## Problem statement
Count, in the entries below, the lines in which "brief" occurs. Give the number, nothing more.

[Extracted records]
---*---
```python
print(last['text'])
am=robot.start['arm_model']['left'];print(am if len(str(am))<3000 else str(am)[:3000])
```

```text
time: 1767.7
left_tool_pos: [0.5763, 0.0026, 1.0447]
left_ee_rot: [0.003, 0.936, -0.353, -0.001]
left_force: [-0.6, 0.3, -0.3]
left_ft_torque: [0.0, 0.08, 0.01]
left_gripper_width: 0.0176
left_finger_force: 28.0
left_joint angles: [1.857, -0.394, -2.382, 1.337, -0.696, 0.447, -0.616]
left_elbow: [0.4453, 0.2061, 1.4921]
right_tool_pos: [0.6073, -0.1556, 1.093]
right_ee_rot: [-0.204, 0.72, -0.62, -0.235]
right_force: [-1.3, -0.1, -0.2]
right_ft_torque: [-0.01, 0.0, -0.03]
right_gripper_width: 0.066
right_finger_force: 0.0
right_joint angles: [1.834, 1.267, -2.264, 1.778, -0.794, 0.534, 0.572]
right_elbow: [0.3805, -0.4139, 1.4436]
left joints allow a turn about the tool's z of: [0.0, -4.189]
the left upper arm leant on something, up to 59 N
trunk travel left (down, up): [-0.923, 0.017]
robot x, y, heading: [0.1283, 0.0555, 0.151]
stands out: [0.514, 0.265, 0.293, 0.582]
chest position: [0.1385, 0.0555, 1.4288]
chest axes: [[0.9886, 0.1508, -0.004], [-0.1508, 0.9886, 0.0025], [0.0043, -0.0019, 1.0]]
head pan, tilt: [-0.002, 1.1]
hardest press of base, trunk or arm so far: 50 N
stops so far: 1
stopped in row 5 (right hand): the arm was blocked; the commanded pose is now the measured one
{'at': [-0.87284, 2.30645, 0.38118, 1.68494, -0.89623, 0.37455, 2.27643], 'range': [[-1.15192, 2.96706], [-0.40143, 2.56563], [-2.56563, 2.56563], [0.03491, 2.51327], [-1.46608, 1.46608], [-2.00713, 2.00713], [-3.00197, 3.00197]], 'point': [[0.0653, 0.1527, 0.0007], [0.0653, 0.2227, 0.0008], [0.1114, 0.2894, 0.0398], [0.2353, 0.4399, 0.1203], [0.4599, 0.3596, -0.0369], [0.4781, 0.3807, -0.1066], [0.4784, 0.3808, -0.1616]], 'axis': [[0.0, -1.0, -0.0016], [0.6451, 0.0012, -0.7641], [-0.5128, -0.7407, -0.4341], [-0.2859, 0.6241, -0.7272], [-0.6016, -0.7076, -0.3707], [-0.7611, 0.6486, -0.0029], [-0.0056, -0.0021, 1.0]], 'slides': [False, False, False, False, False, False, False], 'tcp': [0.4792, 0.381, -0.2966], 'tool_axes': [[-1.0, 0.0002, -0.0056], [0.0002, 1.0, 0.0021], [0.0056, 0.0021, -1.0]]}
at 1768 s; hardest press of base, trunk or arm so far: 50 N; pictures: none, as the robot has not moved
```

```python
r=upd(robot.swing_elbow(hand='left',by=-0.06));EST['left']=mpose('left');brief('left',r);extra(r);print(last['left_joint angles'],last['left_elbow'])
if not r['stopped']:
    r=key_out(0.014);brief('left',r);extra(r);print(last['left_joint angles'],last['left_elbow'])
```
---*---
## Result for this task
2